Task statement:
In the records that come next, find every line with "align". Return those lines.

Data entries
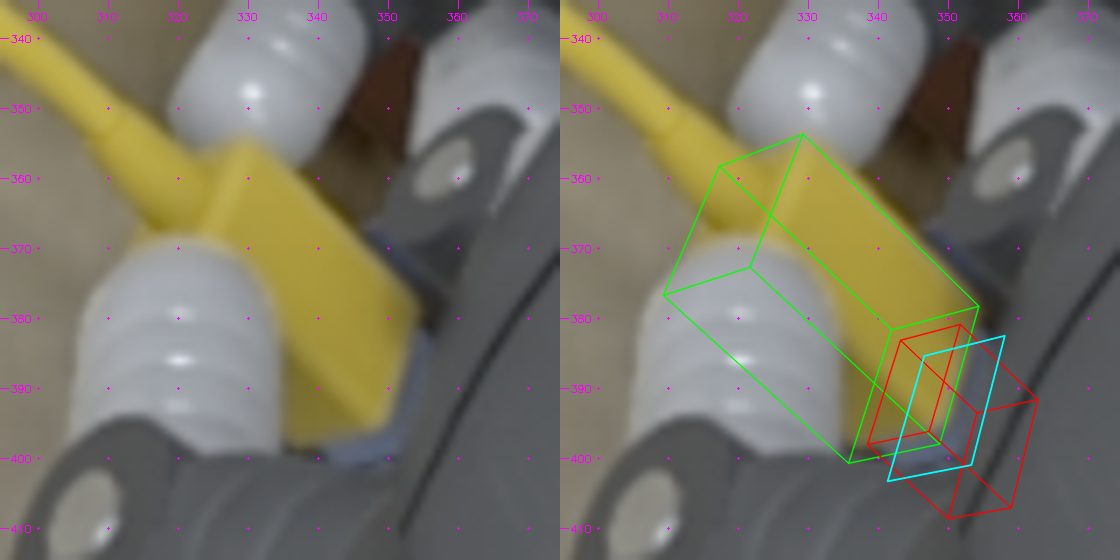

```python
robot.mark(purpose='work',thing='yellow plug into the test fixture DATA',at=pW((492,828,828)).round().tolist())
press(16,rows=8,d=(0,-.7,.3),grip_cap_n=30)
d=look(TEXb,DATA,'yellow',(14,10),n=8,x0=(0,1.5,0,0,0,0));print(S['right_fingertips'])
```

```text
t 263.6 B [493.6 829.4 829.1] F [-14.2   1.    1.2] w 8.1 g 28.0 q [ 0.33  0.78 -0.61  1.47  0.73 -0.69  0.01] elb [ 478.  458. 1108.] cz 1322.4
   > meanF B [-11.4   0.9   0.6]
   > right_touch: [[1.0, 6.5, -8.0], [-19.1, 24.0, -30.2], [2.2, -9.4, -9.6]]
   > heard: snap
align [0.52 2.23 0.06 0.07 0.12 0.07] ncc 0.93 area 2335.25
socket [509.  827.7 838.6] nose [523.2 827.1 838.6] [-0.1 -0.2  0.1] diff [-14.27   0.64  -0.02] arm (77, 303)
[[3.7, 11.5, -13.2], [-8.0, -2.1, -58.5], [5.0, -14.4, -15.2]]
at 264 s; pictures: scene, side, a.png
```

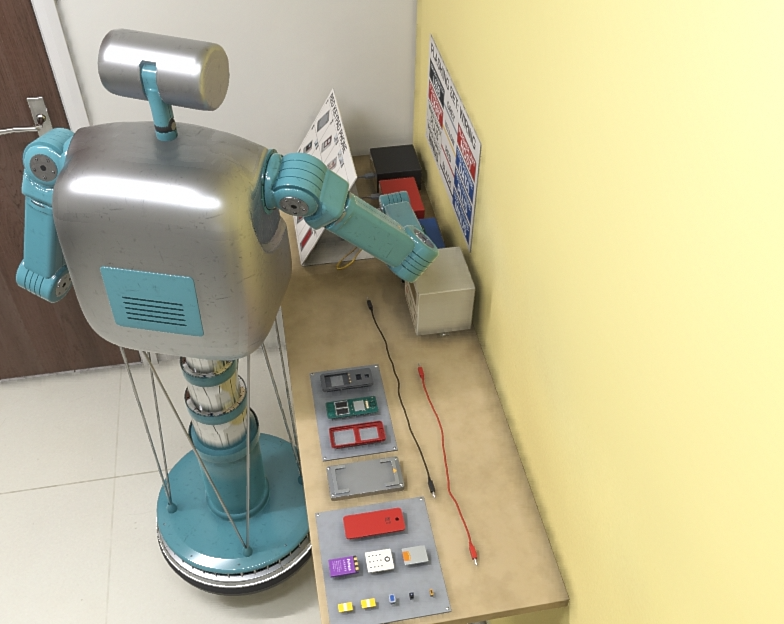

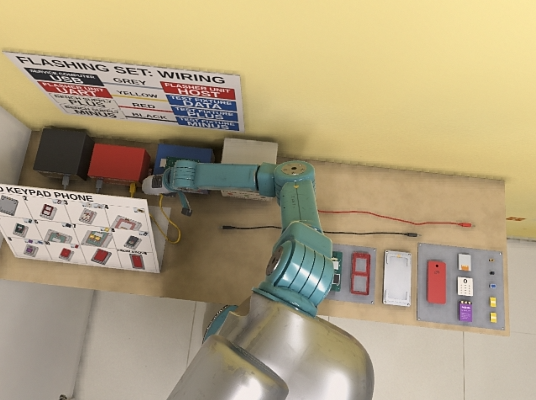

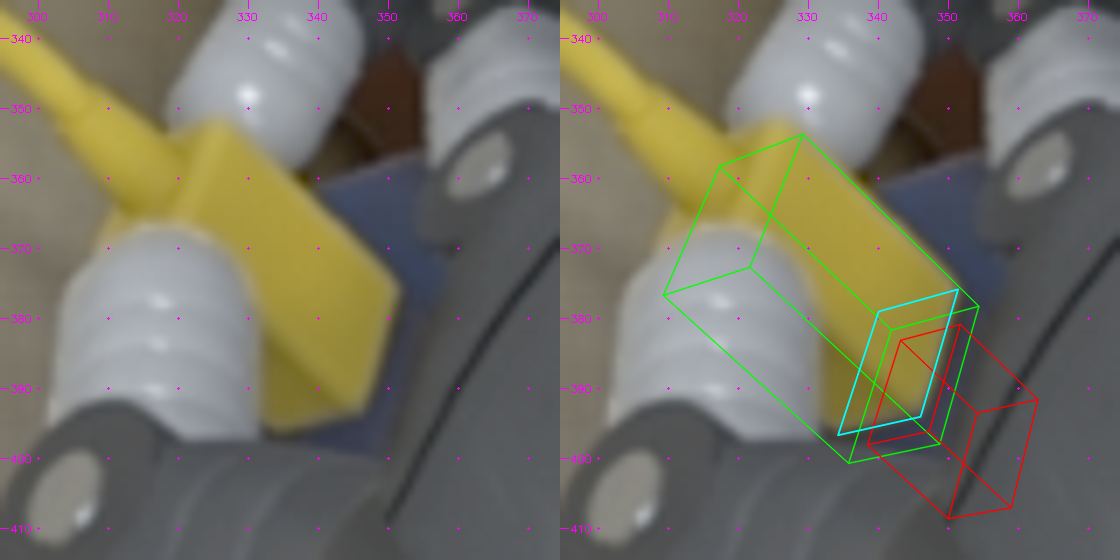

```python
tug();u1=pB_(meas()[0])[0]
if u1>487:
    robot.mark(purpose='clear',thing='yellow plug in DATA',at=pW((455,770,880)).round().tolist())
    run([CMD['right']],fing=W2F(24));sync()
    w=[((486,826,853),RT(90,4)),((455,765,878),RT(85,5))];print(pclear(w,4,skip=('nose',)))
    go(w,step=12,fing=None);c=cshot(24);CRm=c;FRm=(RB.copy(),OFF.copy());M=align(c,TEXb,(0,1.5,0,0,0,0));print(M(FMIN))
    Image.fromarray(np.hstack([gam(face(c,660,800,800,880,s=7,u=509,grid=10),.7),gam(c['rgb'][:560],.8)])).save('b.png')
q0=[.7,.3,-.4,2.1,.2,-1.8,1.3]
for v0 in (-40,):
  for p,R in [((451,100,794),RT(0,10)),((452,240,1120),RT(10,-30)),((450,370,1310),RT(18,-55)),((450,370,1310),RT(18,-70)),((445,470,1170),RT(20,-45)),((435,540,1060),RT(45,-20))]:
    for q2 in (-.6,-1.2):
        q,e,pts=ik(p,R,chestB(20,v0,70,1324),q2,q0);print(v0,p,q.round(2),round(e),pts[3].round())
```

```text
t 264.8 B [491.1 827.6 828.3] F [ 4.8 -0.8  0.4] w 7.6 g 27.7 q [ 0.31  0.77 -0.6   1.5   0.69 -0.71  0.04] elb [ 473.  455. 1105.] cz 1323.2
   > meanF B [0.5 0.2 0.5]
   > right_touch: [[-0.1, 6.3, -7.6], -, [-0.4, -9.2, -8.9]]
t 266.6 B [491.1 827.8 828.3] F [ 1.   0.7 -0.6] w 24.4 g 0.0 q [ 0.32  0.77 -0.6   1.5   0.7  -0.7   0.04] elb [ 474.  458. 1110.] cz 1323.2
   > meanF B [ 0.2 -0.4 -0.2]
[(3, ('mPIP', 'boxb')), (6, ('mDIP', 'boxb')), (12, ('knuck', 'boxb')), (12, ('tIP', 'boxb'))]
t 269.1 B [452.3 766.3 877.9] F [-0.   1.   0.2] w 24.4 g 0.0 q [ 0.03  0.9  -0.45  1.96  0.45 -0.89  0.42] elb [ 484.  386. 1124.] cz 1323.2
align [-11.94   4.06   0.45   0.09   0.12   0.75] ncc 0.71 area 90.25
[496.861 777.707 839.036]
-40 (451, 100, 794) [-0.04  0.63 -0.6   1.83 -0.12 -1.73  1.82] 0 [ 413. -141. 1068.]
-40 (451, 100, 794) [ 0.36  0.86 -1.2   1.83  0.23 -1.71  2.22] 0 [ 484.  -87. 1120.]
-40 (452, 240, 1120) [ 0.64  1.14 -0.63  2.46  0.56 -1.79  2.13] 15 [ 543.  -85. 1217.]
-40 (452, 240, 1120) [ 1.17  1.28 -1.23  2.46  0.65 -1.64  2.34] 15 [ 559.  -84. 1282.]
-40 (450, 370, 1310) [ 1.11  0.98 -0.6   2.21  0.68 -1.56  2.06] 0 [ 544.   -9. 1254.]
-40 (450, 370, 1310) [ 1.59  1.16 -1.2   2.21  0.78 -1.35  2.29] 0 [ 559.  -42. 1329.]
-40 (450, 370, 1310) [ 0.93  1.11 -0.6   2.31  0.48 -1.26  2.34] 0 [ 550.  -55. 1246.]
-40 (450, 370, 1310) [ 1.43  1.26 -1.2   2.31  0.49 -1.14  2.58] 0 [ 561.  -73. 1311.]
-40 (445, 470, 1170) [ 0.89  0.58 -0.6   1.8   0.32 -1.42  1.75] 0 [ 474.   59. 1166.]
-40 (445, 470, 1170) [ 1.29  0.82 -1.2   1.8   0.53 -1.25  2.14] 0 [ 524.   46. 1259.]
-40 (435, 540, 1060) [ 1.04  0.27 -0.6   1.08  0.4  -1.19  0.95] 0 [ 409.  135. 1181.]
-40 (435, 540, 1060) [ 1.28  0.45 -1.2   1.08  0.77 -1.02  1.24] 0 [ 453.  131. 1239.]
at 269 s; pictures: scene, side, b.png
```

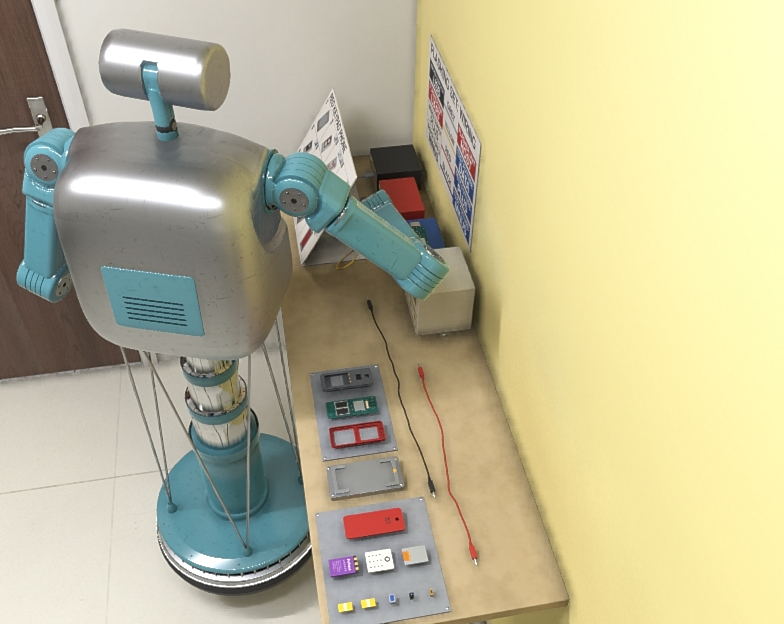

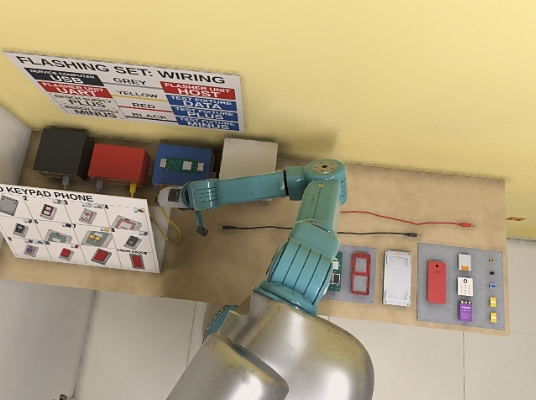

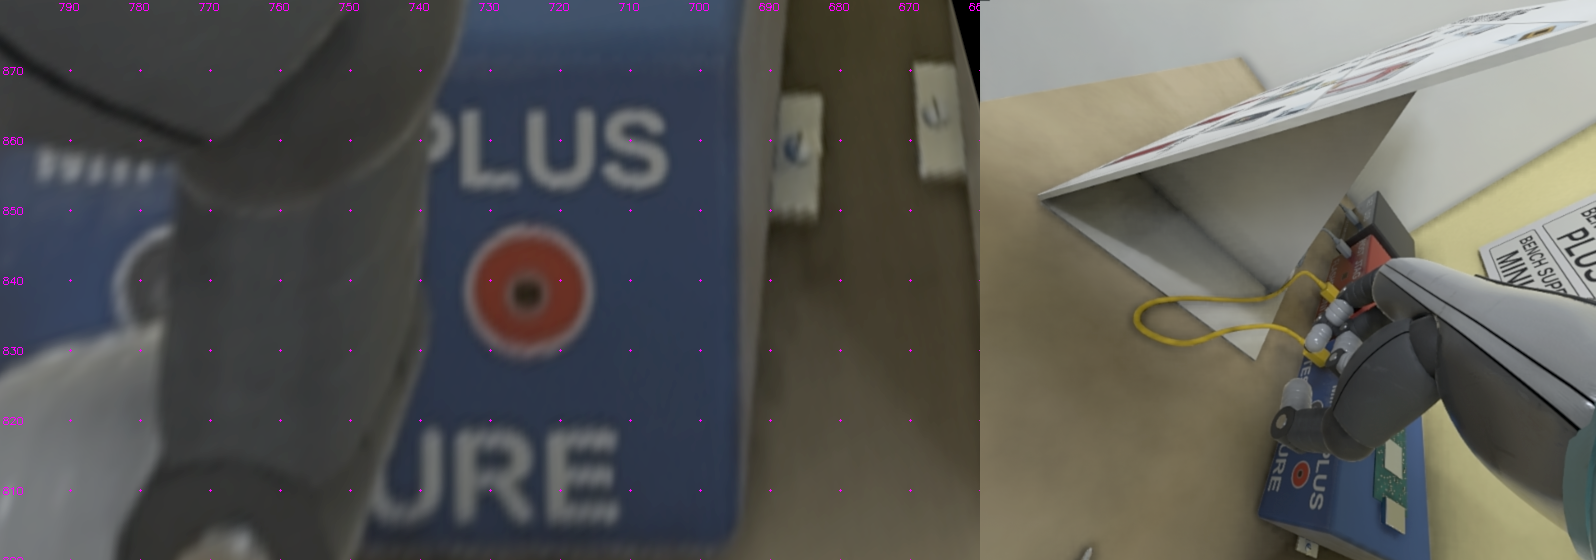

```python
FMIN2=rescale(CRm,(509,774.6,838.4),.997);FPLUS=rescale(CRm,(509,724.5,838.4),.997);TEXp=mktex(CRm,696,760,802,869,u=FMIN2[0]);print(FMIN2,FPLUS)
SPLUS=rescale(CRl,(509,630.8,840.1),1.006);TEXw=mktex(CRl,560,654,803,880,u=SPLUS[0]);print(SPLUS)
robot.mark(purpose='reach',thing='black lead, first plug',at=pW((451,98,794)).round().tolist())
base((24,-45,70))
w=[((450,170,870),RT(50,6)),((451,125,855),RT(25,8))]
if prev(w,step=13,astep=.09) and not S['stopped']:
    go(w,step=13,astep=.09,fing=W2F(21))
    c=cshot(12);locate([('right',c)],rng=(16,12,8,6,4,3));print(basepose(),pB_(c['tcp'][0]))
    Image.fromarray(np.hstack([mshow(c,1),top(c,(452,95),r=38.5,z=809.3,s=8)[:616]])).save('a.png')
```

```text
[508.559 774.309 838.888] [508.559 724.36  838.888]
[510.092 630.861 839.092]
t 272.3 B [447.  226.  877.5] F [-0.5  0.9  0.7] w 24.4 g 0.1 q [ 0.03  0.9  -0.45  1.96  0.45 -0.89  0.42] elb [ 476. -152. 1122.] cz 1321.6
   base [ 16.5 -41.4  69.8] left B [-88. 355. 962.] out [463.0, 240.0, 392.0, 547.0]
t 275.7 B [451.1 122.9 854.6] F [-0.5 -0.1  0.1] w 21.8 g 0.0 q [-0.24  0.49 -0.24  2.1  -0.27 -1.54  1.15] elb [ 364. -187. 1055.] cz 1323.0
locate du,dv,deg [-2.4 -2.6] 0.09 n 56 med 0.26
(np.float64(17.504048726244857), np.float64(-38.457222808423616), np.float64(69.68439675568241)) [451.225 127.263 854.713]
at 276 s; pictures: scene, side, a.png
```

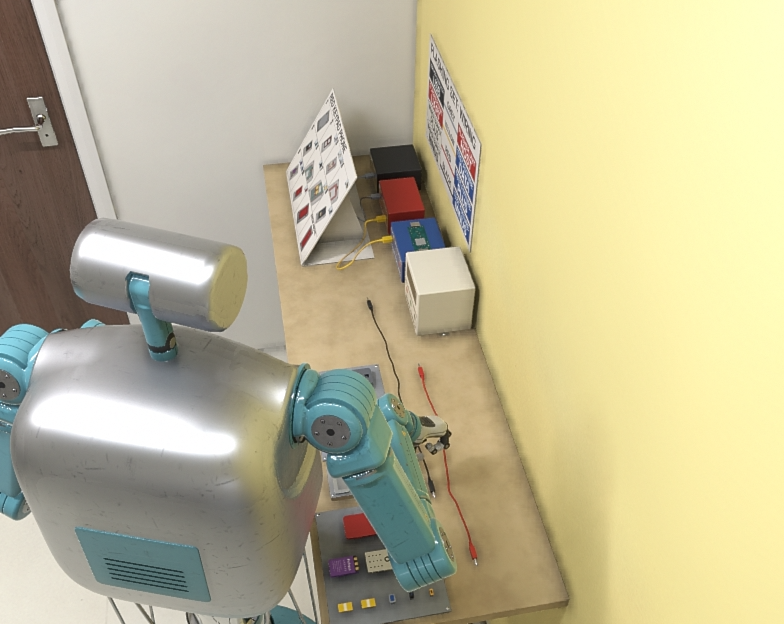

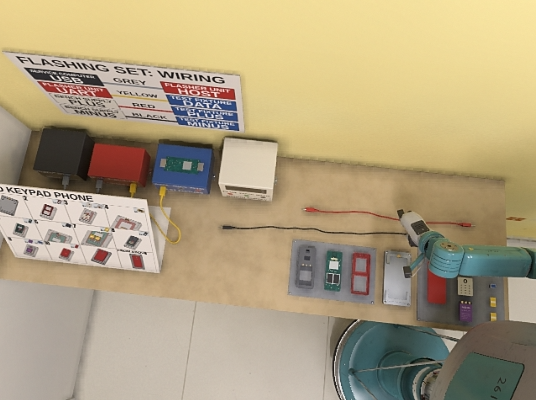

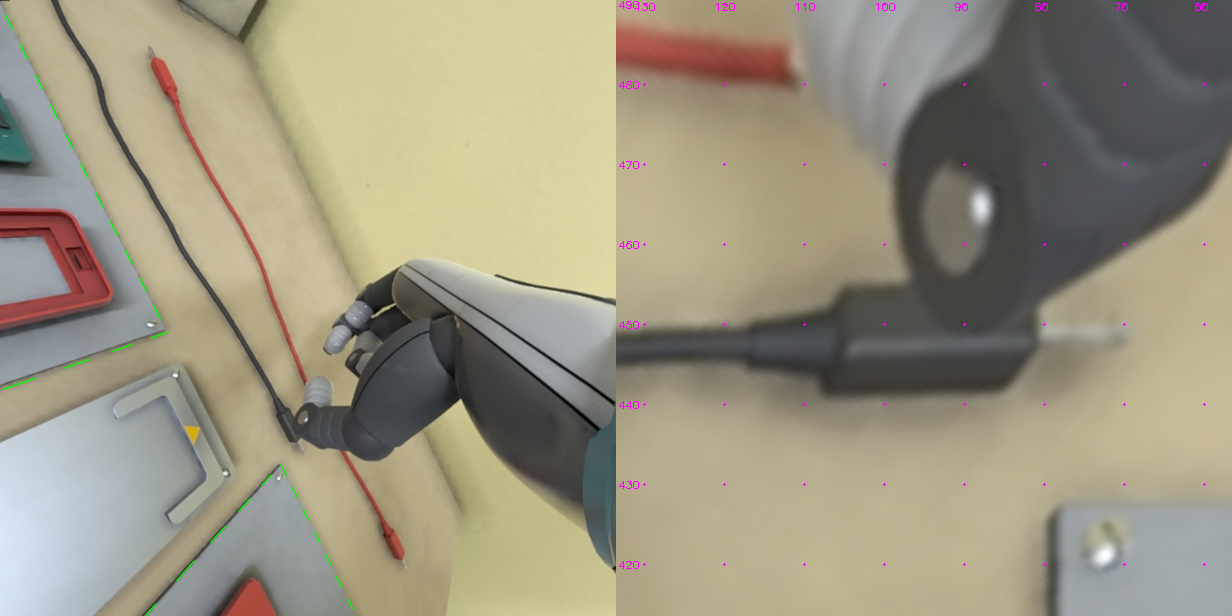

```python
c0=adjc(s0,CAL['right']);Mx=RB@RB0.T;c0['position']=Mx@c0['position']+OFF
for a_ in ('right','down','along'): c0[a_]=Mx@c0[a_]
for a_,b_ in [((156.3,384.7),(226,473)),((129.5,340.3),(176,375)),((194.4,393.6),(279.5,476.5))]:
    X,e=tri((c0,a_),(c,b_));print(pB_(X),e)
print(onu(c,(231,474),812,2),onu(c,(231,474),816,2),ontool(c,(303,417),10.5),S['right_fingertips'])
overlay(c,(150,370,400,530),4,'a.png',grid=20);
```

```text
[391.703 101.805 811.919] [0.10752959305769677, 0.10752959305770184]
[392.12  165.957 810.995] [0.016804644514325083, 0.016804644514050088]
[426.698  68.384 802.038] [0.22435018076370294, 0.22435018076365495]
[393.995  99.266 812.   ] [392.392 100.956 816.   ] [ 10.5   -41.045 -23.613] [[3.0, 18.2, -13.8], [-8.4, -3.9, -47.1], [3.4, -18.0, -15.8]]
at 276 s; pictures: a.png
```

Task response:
align [0.52 2.23 0.06 0.07 0.12 0.07] ncc 0.93 area 2335.25
    go(w,step=12,fing=None);c=cshot(24);CRm=c;FRm=(RB.copy(),OFF.copy());M=align(c,TEXb,(0,1.5,0,0,0,0));print(M(FMIN))
align [-11.94   4.06   0.45   0.09   0.12   0.75] ncc 0.71 area 90.25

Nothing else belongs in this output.